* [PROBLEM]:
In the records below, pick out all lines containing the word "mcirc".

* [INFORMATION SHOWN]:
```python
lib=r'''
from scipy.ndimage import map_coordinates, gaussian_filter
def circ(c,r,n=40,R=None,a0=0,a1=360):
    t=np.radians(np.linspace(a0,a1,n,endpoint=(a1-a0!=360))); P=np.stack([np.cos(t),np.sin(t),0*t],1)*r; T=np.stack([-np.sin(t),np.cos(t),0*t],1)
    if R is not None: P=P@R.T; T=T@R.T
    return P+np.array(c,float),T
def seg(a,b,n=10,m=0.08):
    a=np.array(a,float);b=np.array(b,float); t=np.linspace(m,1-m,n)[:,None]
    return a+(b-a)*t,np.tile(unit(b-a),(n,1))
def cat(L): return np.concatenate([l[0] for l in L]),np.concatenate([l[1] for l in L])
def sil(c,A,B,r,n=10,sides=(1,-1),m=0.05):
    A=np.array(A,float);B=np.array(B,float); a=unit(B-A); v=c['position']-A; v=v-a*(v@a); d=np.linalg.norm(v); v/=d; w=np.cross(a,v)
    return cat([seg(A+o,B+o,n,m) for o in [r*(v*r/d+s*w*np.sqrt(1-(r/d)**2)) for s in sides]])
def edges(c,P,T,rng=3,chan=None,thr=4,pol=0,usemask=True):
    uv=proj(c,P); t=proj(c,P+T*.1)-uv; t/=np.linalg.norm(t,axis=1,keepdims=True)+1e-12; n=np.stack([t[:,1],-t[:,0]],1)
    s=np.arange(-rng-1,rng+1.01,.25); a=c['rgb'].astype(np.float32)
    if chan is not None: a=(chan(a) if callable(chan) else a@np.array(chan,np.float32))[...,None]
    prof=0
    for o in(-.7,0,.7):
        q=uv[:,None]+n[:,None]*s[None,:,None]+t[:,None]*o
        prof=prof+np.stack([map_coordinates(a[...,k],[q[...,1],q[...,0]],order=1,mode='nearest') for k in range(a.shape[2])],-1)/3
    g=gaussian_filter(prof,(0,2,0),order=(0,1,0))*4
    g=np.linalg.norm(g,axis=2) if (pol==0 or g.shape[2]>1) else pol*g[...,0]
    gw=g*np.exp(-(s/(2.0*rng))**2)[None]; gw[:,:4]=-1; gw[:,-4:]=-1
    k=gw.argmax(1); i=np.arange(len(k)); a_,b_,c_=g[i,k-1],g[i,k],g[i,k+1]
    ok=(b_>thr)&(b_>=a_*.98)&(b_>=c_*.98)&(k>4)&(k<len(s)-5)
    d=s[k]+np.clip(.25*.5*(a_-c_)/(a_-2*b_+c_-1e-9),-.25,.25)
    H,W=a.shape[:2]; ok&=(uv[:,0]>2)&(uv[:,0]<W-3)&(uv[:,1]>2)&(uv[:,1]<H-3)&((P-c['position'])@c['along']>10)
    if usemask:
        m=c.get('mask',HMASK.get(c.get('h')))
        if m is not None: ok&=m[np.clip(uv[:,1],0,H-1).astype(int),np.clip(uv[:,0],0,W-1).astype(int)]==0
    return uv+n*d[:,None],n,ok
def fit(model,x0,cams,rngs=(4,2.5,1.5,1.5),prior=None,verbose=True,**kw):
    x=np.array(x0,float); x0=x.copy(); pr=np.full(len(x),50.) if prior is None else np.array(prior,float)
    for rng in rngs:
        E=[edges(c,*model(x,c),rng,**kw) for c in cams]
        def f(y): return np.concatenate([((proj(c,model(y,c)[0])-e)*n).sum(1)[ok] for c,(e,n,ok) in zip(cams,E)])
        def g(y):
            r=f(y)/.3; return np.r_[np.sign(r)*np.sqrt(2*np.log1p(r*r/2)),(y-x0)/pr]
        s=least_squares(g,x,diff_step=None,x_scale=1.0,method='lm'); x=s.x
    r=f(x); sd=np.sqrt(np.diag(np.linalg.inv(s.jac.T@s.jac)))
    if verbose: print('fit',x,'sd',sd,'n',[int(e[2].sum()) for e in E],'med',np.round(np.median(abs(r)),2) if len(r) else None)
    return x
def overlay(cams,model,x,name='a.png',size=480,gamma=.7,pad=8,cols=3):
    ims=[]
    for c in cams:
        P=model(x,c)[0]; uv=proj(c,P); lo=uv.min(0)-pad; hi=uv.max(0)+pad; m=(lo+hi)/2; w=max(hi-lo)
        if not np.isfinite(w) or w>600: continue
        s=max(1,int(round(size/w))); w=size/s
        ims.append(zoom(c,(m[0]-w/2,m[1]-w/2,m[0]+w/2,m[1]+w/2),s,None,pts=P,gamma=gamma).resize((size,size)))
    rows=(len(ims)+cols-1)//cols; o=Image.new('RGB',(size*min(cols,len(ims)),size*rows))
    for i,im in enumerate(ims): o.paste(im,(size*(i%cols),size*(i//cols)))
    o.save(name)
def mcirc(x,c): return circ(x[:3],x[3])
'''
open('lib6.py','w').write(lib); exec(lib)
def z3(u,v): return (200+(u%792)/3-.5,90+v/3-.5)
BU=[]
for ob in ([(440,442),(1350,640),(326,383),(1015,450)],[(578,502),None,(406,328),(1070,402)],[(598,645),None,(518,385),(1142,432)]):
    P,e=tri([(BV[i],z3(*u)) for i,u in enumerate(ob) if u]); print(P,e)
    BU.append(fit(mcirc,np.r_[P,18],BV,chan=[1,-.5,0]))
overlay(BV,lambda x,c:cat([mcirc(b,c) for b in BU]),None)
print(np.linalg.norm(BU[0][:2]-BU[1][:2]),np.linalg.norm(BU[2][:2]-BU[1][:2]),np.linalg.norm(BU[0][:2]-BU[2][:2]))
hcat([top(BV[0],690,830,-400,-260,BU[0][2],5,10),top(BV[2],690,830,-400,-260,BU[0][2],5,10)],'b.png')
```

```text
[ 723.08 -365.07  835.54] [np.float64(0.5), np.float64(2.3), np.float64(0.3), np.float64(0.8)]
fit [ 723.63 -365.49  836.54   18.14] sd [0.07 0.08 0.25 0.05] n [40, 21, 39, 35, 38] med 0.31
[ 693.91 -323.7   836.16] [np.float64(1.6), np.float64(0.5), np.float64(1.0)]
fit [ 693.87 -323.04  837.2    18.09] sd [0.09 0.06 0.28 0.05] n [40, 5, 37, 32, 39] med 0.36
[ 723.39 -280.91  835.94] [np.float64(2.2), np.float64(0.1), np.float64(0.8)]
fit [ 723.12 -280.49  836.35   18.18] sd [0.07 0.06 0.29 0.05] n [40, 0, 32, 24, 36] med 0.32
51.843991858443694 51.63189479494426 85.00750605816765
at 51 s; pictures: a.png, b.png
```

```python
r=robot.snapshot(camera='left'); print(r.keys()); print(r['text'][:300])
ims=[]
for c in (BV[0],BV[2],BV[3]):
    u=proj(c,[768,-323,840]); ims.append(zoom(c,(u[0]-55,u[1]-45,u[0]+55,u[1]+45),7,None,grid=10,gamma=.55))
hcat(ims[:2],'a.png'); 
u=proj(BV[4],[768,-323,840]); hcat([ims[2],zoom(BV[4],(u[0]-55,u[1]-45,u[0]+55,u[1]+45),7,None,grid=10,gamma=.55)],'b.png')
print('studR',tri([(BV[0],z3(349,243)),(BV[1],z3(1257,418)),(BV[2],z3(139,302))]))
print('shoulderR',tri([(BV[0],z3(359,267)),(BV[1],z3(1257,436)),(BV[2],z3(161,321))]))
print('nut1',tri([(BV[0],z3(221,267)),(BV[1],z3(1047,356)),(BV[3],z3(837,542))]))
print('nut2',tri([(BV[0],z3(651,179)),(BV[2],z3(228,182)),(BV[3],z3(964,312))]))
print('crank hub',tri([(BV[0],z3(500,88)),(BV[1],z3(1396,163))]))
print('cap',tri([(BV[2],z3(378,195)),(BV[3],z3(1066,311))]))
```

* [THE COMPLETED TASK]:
def mcirc(x,c): return circ(x[:3],x[3])
    BU.append(fit(mcirc,np.r_[P,18],BV,chan=[1,-.5,0]))
overlay(BV,lambda x,c:cat([mcirc(b,c) for b in BU]),None)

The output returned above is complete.